Inferring Latent Market Forces: Evaluating LLM Detection of Gamma Exposure Patterns via Obfuscation Testing
Christopher Regan, Ying Xie
TL;DR
The paper introduces obfuscation testing to assess whether large language models can reason about structural market mechanisms, specifically dealer hedging constraints tied to gamma exposure, rather than rely on temporal memorization. It implements a WHO→WHOM→WHAT causal framework across three dealer-hedging patterns using fully obfuscated SPY options data from 2024, achieving a 71.5% detection rate and a 91.2% forward-materialization accuracy. Detection reaches 100% with regime labels, illustrating the sensitivity to contextual prompts, while robust statistical validation (including Granger causality) supports genuine mechanistic understanding. The work demonstrates emergent structural reasoning capabilities in transformers, offers a rigorous validation methodology, and highlights implications for risk management, surveillance, and AI governance in financial markets.
Abstract
We introduce obfuscation testing, a novel methodology for validating whether large language models detect structural market patterns through causal reasoning rather than temporal association. Testing three dealer hedging constraint patterns (gamma positioning, stock pinning, 0DTE hedging) on 242 trading days (95.6% coverage) of S&P 500 options data, we find LLMs achieve 71.5% detection rate using unbiased prompts that provide only raw gamma exposure values without regime labels or temporal context. The WHO-WHOM-WHAT causal framework forces models to identify the economic actors (dealers), affected parties (directional traders), and structural mechanisms (forced hedging) underlying observed market dynamics. Critically, detection accuracy (91.2%) remains stable even as economic profitability varies quarterly, demonstrating that models identify structural constraints rather than profitable patterns.

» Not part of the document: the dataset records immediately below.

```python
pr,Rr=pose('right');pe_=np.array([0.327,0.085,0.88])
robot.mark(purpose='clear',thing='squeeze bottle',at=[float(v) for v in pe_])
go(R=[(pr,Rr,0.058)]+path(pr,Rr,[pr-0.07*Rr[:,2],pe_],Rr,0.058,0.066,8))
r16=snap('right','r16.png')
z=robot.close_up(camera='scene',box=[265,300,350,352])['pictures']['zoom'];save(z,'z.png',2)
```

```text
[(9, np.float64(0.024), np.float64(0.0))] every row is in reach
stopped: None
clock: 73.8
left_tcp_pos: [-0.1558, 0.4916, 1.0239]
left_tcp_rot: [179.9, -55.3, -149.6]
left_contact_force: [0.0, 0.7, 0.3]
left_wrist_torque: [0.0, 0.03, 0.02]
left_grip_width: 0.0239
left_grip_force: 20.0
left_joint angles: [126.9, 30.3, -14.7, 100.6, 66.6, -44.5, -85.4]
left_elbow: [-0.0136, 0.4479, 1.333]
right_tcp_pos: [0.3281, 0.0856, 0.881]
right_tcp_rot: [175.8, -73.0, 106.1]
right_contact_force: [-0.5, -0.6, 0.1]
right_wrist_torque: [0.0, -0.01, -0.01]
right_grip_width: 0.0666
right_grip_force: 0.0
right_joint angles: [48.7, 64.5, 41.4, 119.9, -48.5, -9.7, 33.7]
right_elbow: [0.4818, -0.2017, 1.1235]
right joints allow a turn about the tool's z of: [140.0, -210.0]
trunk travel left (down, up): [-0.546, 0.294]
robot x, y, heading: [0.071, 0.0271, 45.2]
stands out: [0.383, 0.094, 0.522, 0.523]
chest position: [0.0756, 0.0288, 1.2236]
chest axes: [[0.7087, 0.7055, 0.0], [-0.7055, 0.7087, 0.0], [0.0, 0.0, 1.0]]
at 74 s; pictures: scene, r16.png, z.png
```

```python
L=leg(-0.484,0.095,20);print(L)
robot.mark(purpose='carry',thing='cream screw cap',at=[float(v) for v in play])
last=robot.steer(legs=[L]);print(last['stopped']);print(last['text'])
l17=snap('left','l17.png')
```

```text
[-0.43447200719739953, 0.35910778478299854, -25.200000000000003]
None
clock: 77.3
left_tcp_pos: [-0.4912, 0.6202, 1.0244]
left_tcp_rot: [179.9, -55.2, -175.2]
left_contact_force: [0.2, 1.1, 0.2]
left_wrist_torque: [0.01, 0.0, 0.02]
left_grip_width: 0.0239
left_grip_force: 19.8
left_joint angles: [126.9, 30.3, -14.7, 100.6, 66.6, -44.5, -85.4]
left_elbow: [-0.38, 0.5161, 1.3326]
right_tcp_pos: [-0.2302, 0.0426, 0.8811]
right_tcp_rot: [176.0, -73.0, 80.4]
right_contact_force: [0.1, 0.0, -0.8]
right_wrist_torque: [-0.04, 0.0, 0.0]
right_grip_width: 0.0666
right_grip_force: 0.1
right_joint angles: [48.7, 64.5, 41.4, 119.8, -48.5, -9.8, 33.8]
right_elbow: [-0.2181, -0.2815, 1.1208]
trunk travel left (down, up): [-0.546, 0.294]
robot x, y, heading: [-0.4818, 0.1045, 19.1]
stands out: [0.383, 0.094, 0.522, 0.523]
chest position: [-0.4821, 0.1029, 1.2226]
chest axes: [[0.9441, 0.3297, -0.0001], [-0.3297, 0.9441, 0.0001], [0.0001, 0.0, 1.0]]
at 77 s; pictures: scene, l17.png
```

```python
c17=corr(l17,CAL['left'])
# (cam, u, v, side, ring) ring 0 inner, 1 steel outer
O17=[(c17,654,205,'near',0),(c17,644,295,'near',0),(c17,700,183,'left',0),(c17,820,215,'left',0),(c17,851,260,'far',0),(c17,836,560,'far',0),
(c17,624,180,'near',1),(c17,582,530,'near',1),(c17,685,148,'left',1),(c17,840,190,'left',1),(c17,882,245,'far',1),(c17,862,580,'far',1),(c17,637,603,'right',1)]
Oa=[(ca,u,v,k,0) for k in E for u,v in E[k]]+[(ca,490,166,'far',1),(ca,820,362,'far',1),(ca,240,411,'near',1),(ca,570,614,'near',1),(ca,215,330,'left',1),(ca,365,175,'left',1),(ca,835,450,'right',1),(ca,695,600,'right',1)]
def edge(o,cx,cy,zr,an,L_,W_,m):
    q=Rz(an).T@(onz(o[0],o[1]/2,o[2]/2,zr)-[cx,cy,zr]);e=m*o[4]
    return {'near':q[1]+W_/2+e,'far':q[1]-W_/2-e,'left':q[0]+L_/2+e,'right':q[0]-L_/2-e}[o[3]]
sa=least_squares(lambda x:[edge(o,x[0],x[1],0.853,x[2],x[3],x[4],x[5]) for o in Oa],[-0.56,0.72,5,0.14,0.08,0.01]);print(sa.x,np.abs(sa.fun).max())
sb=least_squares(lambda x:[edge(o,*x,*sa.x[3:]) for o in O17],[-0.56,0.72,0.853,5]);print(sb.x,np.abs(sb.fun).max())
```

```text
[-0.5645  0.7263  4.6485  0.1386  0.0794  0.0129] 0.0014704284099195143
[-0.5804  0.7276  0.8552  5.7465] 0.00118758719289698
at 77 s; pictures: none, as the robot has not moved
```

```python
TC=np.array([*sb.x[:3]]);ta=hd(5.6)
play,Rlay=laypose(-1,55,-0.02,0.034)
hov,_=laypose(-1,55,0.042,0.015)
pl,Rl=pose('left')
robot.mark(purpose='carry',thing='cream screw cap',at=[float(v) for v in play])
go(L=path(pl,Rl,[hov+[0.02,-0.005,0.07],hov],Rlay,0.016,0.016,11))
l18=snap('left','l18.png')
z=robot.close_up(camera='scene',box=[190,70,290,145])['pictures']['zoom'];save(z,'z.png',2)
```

When prompted with regime labels, detection increases to 100%, but the 71.5% unbiased rate validates genuine pattern recognition. Our findings suggest LLMs possess emergent capabilities for detecting complex financial mechanisms through pure structural reasoning, with implications for systematic strategy development, risk management, and our understanding of how transformer architectures process financial market dynamics.